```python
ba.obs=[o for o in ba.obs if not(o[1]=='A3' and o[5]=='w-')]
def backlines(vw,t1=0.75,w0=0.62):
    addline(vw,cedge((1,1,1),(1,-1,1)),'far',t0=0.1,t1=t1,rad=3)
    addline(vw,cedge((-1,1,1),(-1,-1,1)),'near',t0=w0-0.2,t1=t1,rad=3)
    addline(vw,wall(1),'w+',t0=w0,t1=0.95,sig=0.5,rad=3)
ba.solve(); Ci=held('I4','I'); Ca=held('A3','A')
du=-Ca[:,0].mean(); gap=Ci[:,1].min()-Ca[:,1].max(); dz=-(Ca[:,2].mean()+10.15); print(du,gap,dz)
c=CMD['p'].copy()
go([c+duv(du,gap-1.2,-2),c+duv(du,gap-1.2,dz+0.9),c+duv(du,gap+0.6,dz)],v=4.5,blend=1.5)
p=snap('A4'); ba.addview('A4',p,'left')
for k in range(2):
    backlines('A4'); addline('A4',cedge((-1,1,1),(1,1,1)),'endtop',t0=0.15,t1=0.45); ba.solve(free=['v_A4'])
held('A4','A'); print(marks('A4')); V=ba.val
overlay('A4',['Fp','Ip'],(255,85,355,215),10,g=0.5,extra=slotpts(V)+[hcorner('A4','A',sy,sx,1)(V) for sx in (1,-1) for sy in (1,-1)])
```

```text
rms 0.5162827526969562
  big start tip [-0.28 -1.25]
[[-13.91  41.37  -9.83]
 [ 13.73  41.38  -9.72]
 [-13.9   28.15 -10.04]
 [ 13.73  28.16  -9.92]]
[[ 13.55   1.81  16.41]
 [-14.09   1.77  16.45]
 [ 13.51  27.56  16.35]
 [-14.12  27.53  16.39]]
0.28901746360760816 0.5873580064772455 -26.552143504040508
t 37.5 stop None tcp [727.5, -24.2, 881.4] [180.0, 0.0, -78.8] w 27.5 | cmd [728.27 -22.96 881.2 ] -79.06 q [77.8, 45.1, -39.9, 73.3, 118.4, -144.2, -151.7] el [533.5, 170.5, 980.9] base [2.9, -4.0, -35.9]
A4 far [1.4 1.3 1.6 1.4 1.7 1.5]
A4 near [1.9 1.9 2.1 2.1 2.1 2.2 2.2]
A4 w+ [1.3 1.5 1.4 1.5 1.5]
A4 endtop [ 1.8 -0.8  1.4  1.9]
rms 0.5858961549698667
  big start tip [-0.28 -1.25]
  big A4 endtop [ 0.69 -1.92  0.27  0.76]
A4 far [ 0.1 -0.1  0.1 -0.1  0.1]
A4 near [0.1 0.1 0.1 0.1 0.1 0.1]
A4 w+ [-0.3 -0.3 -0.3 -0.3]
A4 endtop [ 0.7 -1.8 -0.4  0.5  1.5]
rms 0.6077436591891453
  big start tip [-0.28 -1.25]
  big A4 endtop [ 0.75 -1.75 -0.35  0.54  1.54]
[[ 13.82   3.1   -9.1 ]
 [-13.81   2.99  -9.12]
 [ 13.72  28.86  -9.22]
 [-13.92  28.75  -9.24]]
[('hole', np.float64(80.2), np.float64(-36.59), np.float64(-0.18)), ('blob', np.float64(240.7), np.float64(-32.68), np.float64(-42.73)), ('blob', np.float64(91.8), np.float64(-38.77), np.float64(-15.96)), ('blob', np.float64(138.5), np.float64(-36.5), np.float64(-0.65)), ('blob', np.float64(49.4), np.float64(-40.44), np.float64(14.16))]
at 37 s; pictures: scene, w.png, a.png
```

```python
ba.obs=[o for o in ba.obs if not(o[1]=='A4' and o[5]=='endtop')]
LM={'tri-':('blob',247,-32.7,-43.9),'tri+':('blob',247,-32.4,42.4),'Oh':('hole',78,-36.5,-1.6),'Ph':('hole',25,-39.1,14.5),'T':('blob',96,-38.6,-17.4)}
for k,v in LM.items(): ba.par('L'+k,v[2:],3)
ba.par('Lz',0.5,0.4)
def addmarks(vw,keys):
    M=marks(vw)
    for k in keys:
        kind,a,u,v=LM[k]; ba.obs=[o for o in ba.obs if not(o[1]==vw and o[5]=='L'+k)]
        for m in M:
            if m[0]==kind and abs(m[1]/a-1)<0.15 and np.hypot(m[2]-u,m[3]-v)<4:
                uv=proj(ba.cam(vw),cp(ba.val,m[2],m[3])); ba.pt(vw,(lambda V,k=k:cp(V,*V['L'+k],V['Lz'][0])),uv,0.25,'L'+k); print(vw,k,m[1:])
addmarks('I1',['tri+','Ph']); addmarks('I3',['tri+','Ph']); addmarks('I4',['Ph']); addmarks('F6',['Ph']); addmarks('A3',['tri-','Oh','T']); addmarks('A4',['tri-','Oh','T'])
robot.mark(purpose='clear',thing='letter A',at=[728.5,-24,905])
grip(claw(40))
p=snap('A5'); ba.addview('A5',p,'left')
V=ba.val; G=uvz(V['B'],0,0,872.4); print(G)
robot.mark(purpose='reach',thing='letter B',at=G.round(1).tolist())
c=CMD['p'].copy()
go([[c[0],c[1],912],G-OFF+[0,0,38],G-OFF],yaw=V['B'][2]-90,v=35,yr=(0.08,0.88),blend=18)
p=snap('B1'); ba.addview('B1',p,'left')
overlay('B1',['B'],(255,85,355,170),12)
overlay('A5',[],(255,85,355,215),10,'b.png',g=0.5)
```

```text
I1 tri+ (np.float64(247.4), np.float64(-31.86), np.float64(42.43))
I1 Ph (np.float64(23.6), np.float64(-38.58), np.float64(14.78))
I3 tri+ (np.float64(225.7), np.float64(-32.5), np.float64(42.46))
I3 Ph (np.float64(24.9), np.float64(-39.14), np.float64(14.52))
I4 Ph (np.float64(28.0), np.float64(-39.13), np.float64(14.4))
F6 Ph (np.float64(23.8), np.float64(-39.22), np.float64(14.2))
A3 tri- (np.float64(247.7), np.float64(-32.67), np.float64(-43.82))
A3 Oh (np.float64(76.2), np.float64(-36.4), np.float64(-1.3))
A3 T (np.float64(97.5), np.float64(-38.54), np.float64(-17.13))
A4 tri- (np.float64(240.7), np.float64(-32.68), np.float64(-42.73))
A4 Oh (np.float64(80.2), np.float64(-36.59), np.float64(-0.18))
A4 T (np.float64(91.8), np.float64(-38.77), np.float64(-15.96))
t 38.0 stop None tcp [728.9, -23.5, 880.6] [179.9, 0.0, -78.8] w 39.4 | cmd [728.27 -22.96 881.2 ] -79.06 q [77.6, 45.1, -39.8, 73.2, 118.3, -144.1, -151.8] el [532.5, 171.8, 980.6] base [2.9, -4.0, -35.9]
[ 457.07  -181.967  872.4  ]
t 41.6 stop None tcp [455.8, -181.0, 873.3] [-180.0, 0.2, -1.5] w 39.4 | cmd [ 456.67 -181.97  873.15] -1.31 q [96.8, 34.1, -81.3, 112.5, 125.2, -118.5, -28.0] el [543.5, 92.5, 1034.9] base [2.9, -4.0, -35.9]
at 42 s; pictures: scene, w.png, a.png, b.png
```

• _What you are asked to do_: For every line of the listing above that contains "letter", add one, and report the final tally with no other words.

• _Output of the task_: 2